Dal prof. Carlo Bellieni

 Una moda diffusa quanto dannosa

I test di paternità violano il sacrosanto diritto del figlio alla privacy

di Carlo Bellieni   9 Luglio 2012

 

Tra le mode di oggi – si dice che vendano anche i kit su internet e ne leggiamo sempre più sui giornali– c'è quella delle analisi genetiche di paternità. Reale diritto? Chissà! Dubitiamo che lo sia, non perché possa dar fastidio ai padri - se la donna che ha avuto più rapporti volesse col test capire di chi è davvero i figlio-; e non perché possa dar fastidio alle madri -che possono essere smentite dal marito cui la donna attribuiva la paternità-. Quello che davvero ci preoccupa ma che sembra non preoccupare nessuno, è che questo va contro il sacrosanto diritto del figlio alla privacy. Perché il test lo fanno a lui. Invece su tanti giornali la cosa passa come se il test si facesse a una patata, per decidere chi è il padrone.

E passa con una facilità tale da farlo diventare di moda, come recita i proverbio inglese: "Per chi ha un martello, ogni cosa è un chiodo". In fondo, viviamo in un mondo tecnologico, in cui sembra proprio che tutto quello che si può fare tecnicamente sia lecito. Così almeno passa tra la gente. E se obietti qualcosa dicono che "sei contro la scienza" o "contro la libertà dell'individuo". Poco gli importa che proprio la scienza, con la dichiarazione di Helsinki abbia messo dei paletti agli scienziati, che tutti gli scienziati accettano… Ma evidentemente per i massmedia e per certi politici, i paletti vanno messi solo quando fa piacere a loro, soprattutto non vanno messi alle ricerche alla moda.

Già, la moda: tante precauzioni per la privacy degli adulti, ma poi quando si parla dei bambini ci si comporta come se fossero un ortaggio appena comprato al supermarket. Già, perché nessuno lo domanda, ai bambini, se loro davvero vogliono che il loro DNA sia analizzato. Pensate se domani scopriste che vostra sorella o vostro marito vi ha analizzato il DNA… e con i bambini succede; senza che loro diano alcun consenso.

Strano mondo, quello in cui i diritti dei bambini sono ancorati ad un livello di serie B.

E non capiamo tutto il parlare dei mirabolanti risultati di questi test di paternità che dalle pagine patinate dei giornali ci annunciano che il 10% dei figli è di un padre diverso dal marito; quasi a giustificare involontariamente il tradimento maschile o femminile ("cosa volete… così fan tutti" si dirà), e senza considerare che verosimilmente questi sono i risultati dei laboratori dove evidentemente si rivolge chi ha già un serio dubbio di paternità.

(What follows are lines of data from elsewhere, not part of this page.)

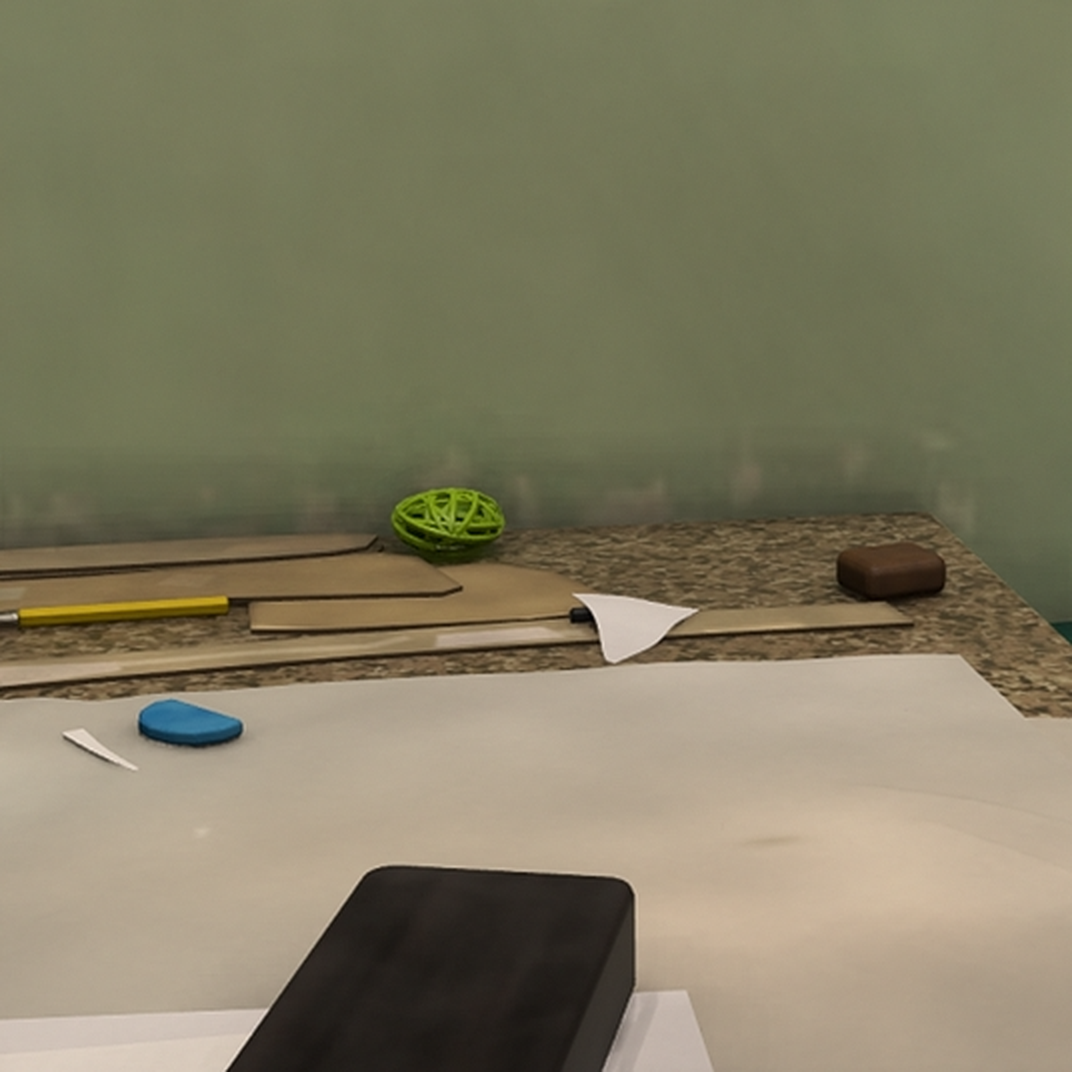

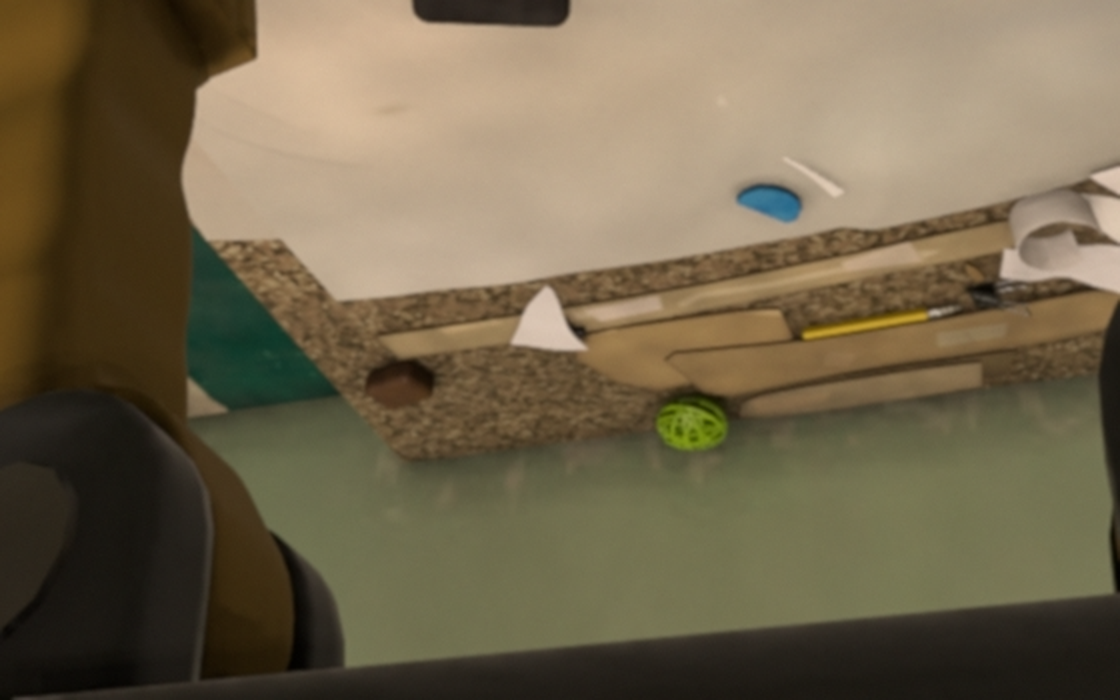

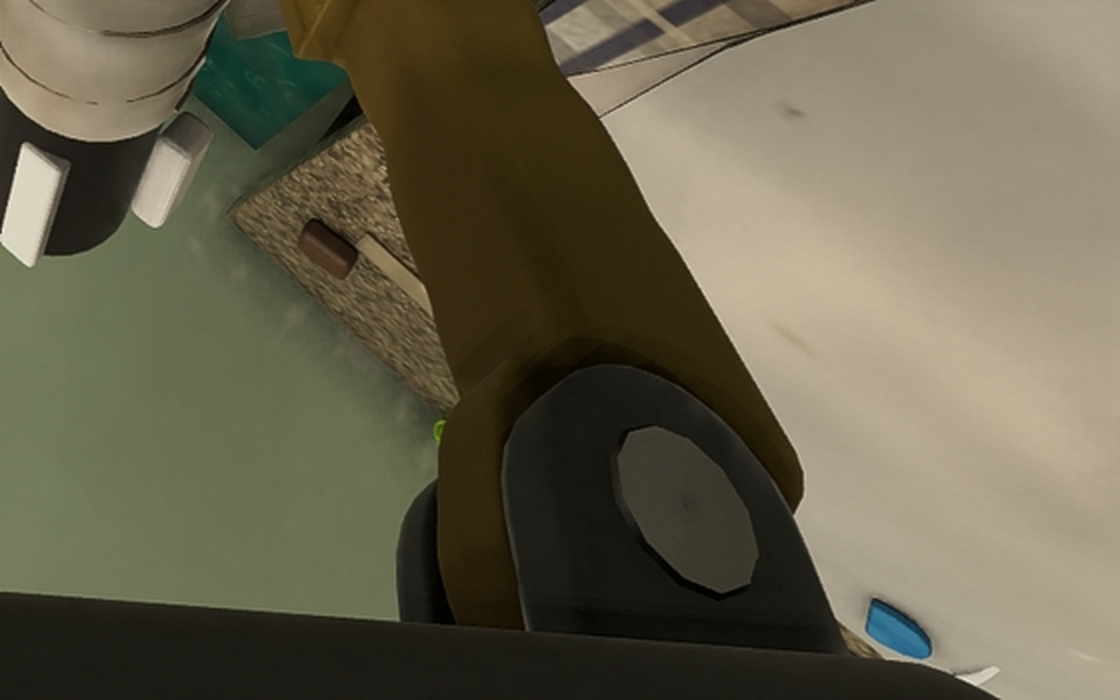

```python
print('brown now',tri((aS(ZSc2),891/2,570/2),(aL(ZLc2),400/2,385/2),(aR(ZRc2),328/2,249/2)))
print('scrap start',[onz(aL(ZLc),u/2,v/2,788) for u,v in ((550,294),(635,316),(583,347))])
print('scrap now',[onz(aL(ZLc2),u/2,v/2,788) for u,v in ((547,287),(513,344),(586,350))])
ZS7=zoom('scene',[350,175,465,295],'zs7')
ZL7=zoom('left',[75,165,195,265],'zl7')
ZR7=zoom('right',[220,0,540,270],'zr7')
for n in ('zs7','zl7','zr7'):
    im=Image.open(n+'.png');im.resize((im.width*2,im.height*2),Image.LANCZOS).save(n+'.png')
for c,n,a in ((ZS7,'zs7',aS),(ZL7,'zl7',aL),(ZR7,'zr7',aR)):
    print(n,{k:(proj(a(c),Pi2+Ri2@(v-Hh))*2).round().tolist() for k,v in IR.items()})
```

Semmai quello che sembra strano è che il tasso di figli illegittimi tra chi già ha dei seri dubbi sia solo del 10%, il che vuol dire che il 90% dei padri che hanno seri motivi di dubitare delle mogli si sbaglia.

Strano mondo quello in cui non ci si fida più di nessuno.

E in questo modo zoppo di considerare i bambini e di considerare il rapporto di coppia, i bambini stanno a guardare. Non sono lì con gli occhi sbarrati di chi segue un racconto spaventoso, ma ancor più spaventati voltano la testa dall'altra parte, e ascoltano. Ascoltano la TV dire che loro forse sono figli del vicino di casa, che la loro mamma è ad alta probabilità di aver buggerato il babbo, che il babbo – fosse anche il loro – li ha accettati solo perché erano proprio e solo come lui li voleva. Ascoltano, i bambini, e immagazzinano tutte queste cose facendo finta di giocare, o forse giocando per non sentire (ma ci riescono?). E mentre giocano ormai da soli (la stragrande maggioranza non ha fratelli e vede li amici solo alle feste, mai nelle strade o nelle piazze), ci guardano sempre con maggior diffidenza, senza speranza: in fondo quella attuale è la prima generazione di ragazzini che non critica quella precedente per le idee –"vecchi Matusa!" si diceva nel '68- ma perché li lascia senza soldi… (PS: è la generazione dei figli di quelli che nel '68 giravano con l'eskimo: complimenti per la rivoluzione!)

Ci guardano con diffidenza grazie anche alle notizie fuorvianti che gli lasciamo arrivare come fossero acqua fresca e grazie al nostro costume di trattare i bambini come prodotti (di cui il test di paternità a tappeto è solo un esempio). Se domani ci prenderanno a calci, potremo dire che la colpa non è nostra?